All of these are ingredients of a society that believes — and is right to do so — in its own basic decency.

"To be able to love our country", he wrote, "our country must be a beautiful and decent place".

CONTINUITY AND CHANGE

On the other hand, Burke would have been no less lenient with the far left. "You have begun to feel uncomfortable," he told the French revolutionaries, "because you have begun to despise everything that belongs to you."

For Burke, the materials for positive social change were to be found in what the country already had—historically, culturally, institutionally—and not in what it lacked.

Britain had become the most liberal society of its time, Burke argued, because it had lived up to what he called "our ancient, indisputable laws and liberties," handed down "as the heritage of our ancestors. This legacy ”, he added,“ is a sure principle of continuity; which does not exclude the principle of improvement at all”.

The paint-smeared statue of George Washington in Washington Square Park in New York City

RESPECT FOR INSTITUTIONS

The people who now daub the statues of Thomas Jefferson and George Washington and spray paint "1619" on their monuments think they can expose the racial hypocrisy of the founding fathers.
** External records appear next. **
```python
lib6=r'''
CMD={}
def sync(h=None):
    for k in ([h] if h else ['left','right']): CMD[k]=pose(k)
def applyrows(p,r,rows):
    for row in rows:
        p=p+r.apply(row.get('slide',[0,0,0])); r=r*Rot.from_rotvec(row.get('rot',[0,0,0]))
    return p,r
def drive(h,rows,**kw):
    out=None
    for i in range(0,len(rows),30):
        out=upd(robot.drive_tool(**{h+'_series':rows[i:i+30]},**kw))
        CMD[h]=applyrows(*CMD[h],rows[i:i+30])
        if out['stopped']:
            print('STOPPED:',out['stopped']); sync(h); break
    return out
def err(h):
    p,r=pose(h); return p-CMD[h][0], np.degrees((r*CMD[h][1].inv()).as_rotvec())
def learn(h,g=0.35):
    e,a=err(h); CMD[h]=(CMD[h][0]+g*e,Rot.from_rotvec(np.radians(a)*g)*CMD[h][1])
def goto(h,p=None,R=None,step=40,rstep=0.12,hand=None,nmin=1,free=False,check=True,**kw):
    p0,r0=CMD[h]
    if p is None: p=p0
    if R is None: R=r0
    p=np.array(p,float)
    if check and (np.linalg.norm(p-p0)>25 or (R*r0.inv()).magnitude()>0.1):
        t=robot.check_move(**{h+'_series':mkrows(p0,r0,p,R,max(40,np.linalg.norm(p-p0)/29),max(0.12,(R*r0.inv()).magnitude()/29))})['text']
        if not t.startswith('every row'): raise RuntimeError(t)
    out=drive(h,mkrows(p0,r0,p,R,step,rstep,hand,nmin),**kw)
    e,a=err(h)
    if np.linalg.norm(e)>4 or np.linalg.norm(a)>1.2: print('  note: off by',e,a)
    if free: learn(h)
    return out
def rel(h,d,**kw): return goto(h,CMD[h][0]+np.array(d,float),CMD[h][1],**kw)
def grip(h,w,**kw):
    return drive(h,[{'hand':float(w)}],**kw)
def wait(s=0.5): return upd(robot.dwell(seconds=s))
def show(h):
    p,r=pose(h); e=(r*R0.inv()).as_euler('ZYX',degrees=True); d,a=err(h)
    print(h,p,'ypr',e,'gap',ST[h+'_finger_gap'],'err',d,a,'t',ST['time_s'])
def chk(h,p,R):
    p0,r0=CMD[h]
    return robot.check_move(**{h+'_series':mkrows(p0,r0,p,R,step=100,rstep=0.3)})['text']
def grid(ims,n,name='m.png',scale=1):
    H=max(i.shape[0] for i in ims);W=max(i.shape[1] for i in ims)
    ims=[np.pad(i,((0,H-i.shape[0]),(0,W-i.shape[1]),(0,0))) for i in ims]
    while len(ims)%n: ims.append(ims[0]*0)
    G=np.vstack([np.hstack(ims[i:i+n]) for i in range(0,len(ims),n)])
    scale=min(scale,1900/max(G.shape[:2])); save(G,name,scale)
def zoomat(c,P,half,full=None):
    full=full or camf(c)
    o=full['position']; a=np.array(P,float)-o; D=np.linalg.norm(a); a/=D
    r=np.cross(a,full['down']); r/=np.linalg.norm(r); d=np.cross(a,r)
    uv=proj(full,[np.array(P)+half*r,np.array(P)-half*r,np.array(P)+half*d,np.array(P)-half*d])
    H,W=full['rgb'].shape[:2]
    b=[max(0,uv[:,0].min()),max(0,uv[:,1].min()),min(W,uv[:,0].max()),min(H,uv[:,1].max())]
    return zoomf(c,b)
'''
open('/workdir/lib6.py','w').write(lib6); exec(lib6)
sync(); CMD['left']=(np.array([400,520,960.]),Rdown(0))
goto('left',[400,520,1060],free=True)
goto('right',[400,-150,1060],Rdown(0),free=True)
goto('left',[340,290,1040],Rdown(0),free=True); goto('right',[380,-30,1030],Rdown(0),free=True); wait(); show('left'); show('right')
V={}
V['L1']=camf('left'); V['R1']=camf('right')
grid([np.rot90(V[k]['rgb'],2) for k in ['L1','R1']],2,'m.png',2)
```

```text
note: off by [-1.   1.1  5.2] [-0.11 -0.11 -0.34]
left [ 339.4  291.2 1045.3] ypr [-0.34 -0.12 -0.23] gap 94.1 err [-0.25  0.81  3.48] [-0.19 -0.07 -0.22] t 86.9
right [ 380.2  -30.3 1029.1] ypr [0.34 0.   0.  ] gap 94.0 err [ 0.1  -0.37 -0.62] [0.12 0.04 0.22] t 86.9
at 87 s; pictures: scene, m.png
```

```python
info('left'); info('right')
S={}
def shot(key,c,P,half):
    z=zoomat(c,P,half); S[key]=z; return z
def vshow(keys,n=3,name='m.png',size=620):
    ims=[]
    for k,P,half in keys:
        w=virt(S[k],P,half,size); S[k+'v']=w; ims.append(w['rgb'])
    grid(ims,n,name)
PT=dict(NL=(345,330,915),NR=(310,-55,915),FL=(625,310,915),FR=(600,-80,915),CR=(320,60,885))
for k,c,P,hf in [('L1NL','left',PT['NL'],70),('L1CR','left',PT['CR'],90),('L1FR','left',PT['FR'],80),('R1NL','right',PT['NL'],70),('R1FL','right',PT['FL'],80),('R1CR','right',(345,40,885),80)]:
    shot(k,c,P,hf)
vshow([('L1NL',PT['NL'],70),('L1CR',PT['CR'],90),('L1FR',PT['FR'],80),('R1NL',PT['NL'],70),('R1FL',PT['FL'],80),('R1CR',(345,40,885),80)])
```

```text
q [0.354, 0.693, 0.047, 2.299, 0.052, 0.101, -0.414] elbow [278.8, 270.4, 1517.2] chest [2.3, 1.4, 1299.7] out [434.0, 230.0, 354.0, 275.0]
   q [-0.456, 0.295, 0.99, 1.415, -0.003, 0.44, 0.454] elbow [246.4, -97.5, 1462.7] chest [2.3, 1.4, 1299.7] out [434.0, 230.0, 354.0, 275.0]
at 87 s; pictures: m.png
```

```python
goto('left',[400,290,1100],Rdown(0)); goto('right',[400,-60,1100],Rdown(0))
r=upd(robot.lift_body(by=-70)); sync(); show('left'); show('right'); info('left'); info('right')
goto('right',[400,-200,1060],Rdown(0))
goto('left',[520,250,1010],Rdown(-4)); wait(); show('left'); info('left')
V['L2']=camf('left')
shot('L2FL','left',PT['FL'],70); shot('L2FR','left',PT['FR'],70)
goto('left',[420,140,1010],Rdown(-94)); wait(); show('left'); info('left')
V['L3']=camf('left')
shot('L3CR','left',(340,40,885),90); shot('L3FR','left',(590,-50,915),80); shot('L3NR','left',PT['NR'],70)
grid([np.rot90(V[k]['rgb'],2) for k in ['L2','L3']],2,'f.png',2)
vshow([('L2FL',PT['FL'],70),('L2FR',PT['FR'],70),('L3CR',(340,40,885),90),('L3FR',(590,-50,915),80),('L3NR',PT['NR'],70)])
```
If Burke were still alive, he'd probably notice that people who trade old freedoms—freedom of speech, for example—for new rights (example, freedom of laid down by the word) may soon end up with neither.

Burke would argue that it is not easy to teach respect for democratic political institutions when paint is thrown contemptuously on the monuments of the founders of those institutions.

It would suggest to protesters eager to demand greater equality for all Americans that it is better to enlist the memory of the founders to one's cause than to turn their defense over to political opponents.

It would warn that destructiveness towards property tends to pave the way for violence towards people.

It would warn that the damage to civil order, to public property and, above all, to the values ​​demonstrators claim to uphold, could be difficult to repair. "Anger and frenzy destroy more in half an hour than prudence, reflection and foresight have built in a hundred years".

BECAUSE BURKE STILL HAS SOMETHING TO TEACH

Because Burke advocates a different concept of freedom than is popular today, it can be easy to dismiss his teachings as interesting but ultimately irrelevant. George Will, in his magnum opus The Conservative Sensitivity, speaks of Burke as a conservative "throne and altar" of little relevance to his contemporaries.

Whatever else one may say about events like those in Portland or Seattle or other places in the world (after Floyd's death), it is not the storming of the Bastille, and the vigils are not Jacobinism - or, at least, Not yet. Time to write Reflections on Revolutions in America and around the world it's still far away.

Reading and admiring Burke doesn't require you to own his thinking, much less treat him as a prophet. But it's an opportunity to learn something from a man who he saw, more clearly than most people, how “very credible programs, with very promising beginnings, often end up developing into shameful and deplorable systems.